Getting to the root of it: A morning at Boston's Eden

Just steps from Boston’s wildly popular Museum of Fine Arts sits one of the city’s genuinely best kept secrets. An international treasure chest of artwork, marble, and leafy greens, the Isabella Stewart Gardner Museum was named for its founder, and what it lacks in publicity, the museum makes up for with its unique floral displays. 

Comprising two wings — the old built by Gardner in 1903, and the new completed in 2012 — and on- and off- site greenhouses, the entire museum is garnished with plants, shrubs, and flowers. But the ISG’s most extraordinary work of nature is the planting in its glass-covered, Venetian-style courtyard at the centre of the original building; a living, blooming work of art in itself.

“It’s one of a kind,” says greenhouse supervisor, Taylor Johnston, who tirelessly tends to and curates the abundant greenery. “I think it’s one of Boston’s most beloved spaces.”

Johnston, at work.

Johnston, at work.

The whole place feels impossible, a veritable Eden sitting behind the Fens, complete with marble statues, ornate wall carvings, running fountains, and a calming air that only the smell of lush nature can provide.

In a way it is impossible. By all rights the garden shouldn’t even be here. The air is too dry, a way of preserving the paintings, and despite the great glass roof, the light is insufficient as well.

Johnston says, “Looking up, there’s no UV light. It’s just visible light. All these plants require UV light to do anything.”

Most plants last just seven days in the courtyard before they need to go back into the greenhouse to recover.

Most plants last just seven days in the courtyard before they need to go back into the greenhouse to recover.

Perhaps most remarkable about the whole experience is that the garden is the only thing in the museum that can ever change, the security guard tasked with making sure I didn’t break anything during my visit told me. A lovely woman with a thankless job, Tanisha Carrasquillo told me Gardner’s will stated that the museum must shut down if any of the works are sold or permanently moved, and everything must be shipped to Paris for an auction.

Looking up: the glass ceiling that protects the courtyard from the elements.

Looking up: the glass ceiling that protects the courtyard from the elements.

The only time this was ever violated was in 1990, when a theft heard around the art world stripped the museum of thirteen paintings, including three Rembrandts and a Vermeer. 

 The largest private property theft in history, at an estimated $500 million. The art and eclectic history of both the museum and its founder are captivating, yet it’s the beauty of the garden demands your attention. 

All the plants on site are grown in one of the greenhouses the museum owns, before being replanted in the courtyard. Most plants can last just a few weeks in those bleak conditions before needing respite in the cosy greenhouse. Some of the plants, like the colossal flowering vines will bloom for little more than two weeks, and yet need nine months before they’re ready to bloom.

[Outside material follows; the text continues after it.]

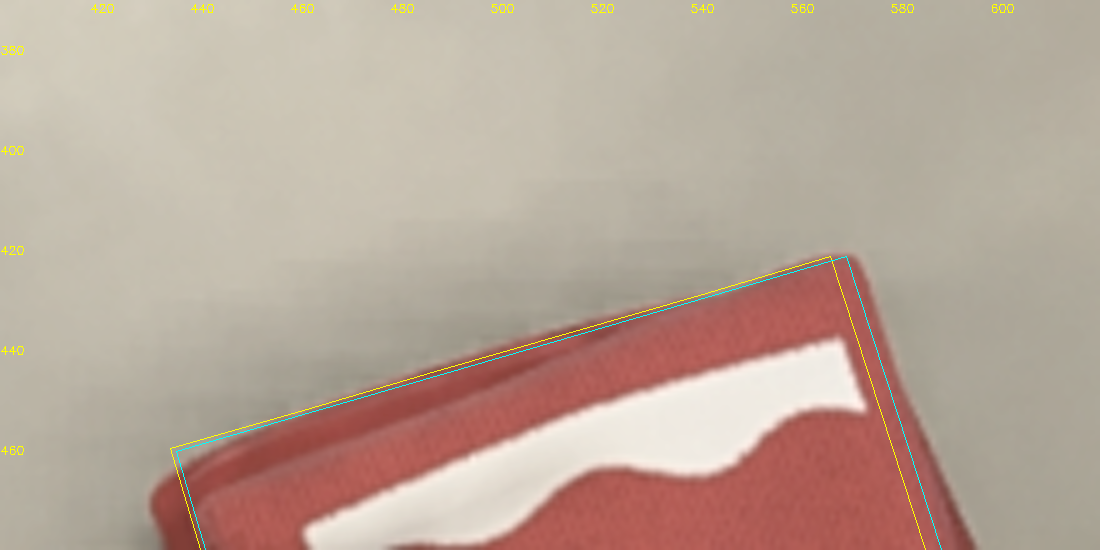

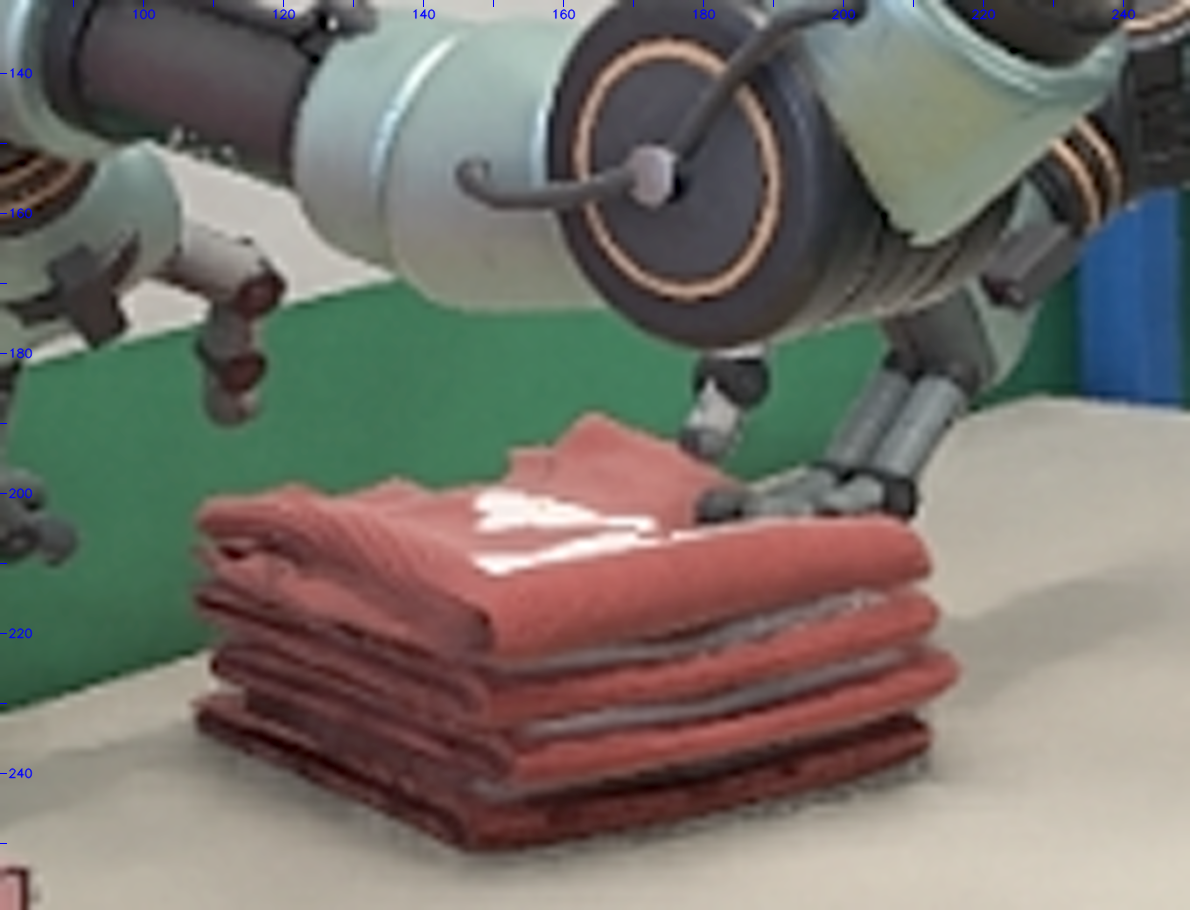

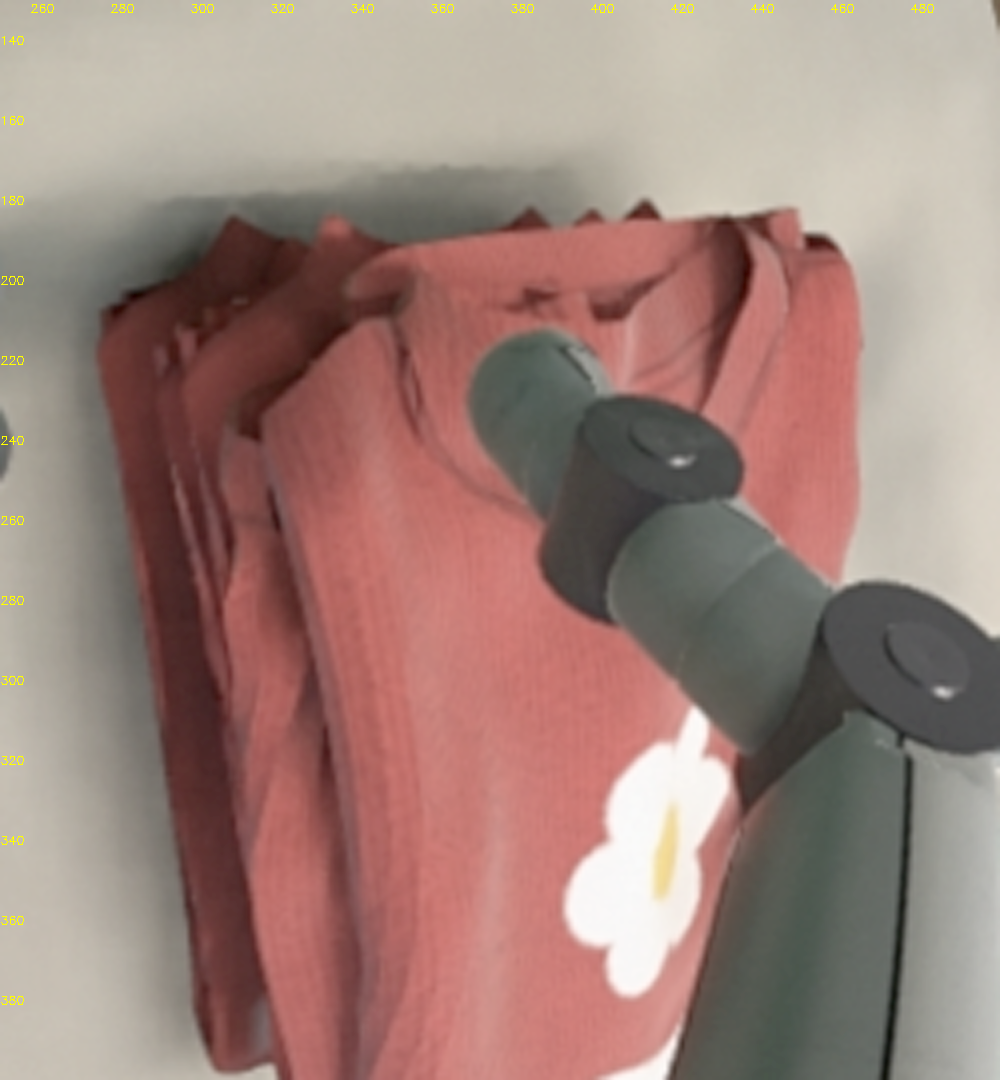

Others are just plain demanding. Describing some of the tall, 30-year-old ferns, 33-year-old Johnston says, “They have to be watered everyday. So when we had the snow emergencies and Bosfton Bombings... you weren’t allowed out on the road, we had to figure out who was going to come in and water the f-ing fern trees.”

Water catches the light as Johnston mists the lower beds of the garden.

Water catches the light as Johnston mists the lower beds of the garden.

But the flawless appearance of the trees is just part of the artistry behind it. Johnston says part of the joy of the her job is connecting the garden arts with the pieces on the wall.

“It feels like we’re carrying the torch for people working out there in peoples’ homes and backyards. This is actually a very creative field,” she says.

It’s easy to see how a little time in the garden could cure any manner of malady.

It’s easy to see how a little time in the garden could cure any manner of malady.

While the gardeners don’t try to mimic a painting’s colour scheme with what they plant, for example, they do take inspiration from the works. “This past December we looked at Gardner’s travel journal to Egypt, and created a display that was mildly Egyptian,” Johnston says. “We had different combinations of plants like aloe, and red fruiting plants.”

Carrasquillo tells me this is one of her favourite parts of the museum: the contrast between the dark, cool brick hall that rings the main garden, and the vivid, airy, warm garden.

Carrasquillo tells me this is one of her favourite parts of the museum: the contrast between the dark, cool brick hall that rings the main garden, and the vivid, airy, warm garden.

Despite meeting with Johnston at 6:30 a.m. — a regular start time for her — the vegetation has an awakening impact on me. The courtyard feels warm, clean, and relaxing, without being sterile or dull. And apparently there are more tangible health benefits too.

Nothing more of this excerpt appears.